Por el lado empresarial uno de los más desgastados es el presidente del Consejo Coordinador Empresarial, Carlos Lomelín, a quien no le ha quedado otra opción que prestarse a ese juego de sombras de la 4T. Basta recordar los planes de infraestructura que no han pasado del anuncio.

Ahora se da un nuevo encuentro del Presidente con empresarios, uno más. Sorprende que haya analistas serios que creen que López Obrador está dispuesto a dar un giro a su gobierno sólo porque se encuentra con los integrantes del Consejo Mexicano de Negocios fuera de Palacio Nacional.

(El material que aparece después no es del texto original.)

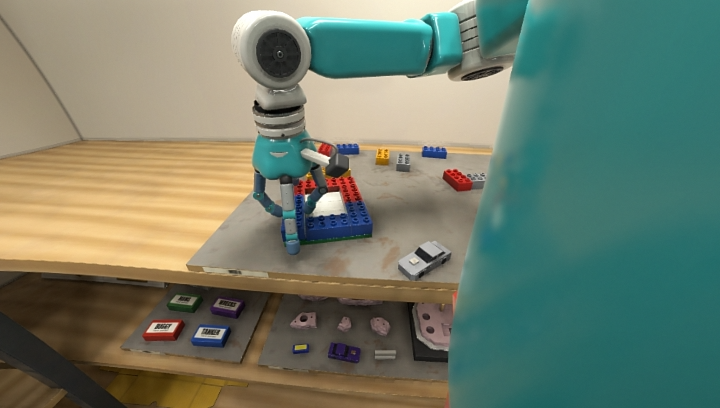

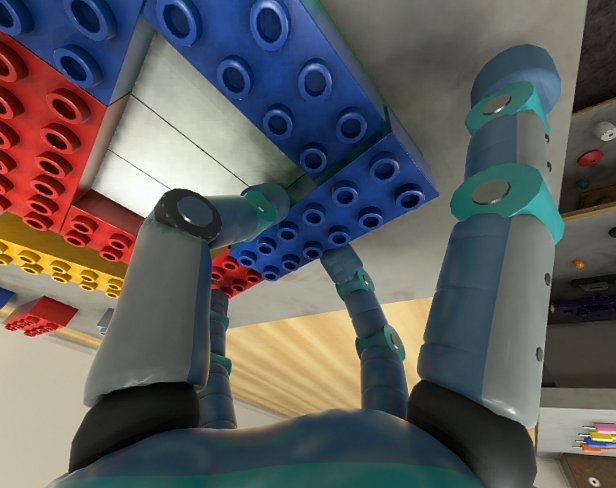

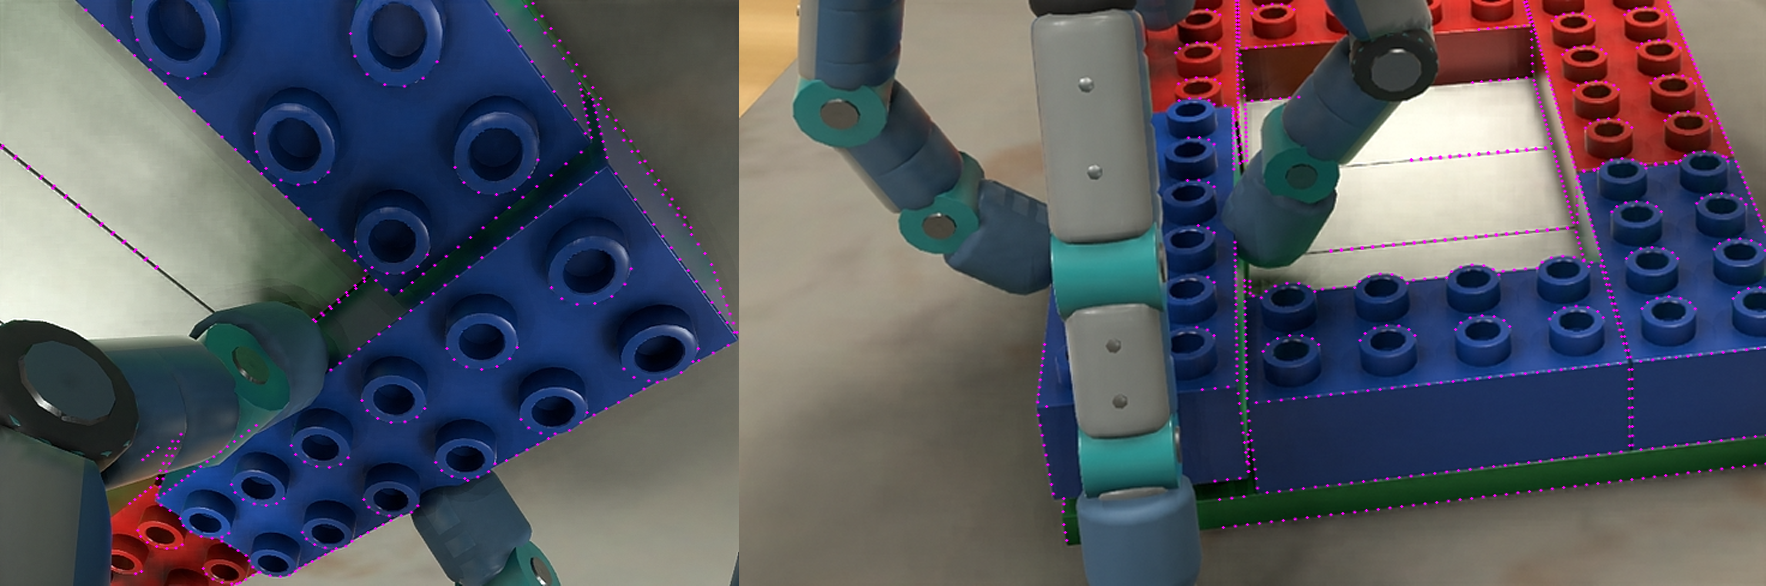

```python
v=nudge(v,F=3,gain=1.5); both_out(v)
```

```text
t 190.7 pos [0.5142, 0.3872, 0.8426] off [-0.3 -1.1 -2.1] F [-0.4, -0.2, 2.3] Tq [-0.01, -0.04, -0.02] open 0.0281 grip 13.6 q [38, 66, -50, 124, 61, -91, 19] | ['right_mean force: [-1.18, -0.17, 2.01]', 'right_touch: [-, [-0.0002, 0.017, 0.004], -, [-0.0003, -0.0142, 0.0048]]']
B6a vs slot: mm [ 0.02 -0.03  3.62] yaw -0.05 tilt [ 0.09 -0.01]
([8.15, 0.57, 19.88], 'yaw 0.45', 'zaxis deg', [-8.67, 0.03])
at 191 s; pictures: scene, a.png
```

La verdad es que si el Presidente dice por la mañana que la política económica ha dado muy buenos resultados, que no va a dejar de insistir en los cambios constitucionales que quiere para regresar al estatismo y si refuerza su discurso de lucha de clases, donde él mismo forma parte de un bando, es muy difícil anticipar un giro en su forma de proceder para la segunda mitad de su mandato.

Claro que al medio centenar de hombres y mujeres de negocios que se reunieron con el Presidente la semana pasada no les queda más remedio que confiar en que la relación sea estable y que realmente les hable con la verdad cuando asegura que no tiene planes de llevar su lucha de clases al terreno del aumento de impuestos.

Sí es un punto a favor del gobierno de López Obrador que Rogelio Ramírez de la O vaya a asumir en breve la titularidad de la Secretaría de Hacienda. Sus cartas credenciales, como un financiero de la iniciativa privada que conoce objetivamente a México le avalan, pero como dice aquel texto: por sus obras los conoceréis, así que habrá que esperar.

Pero, esperar un cambio en el rumbo, en el entendimiento presidencial de la realidad económica del país, sólo por el resultado de las elecciones es una fantasía.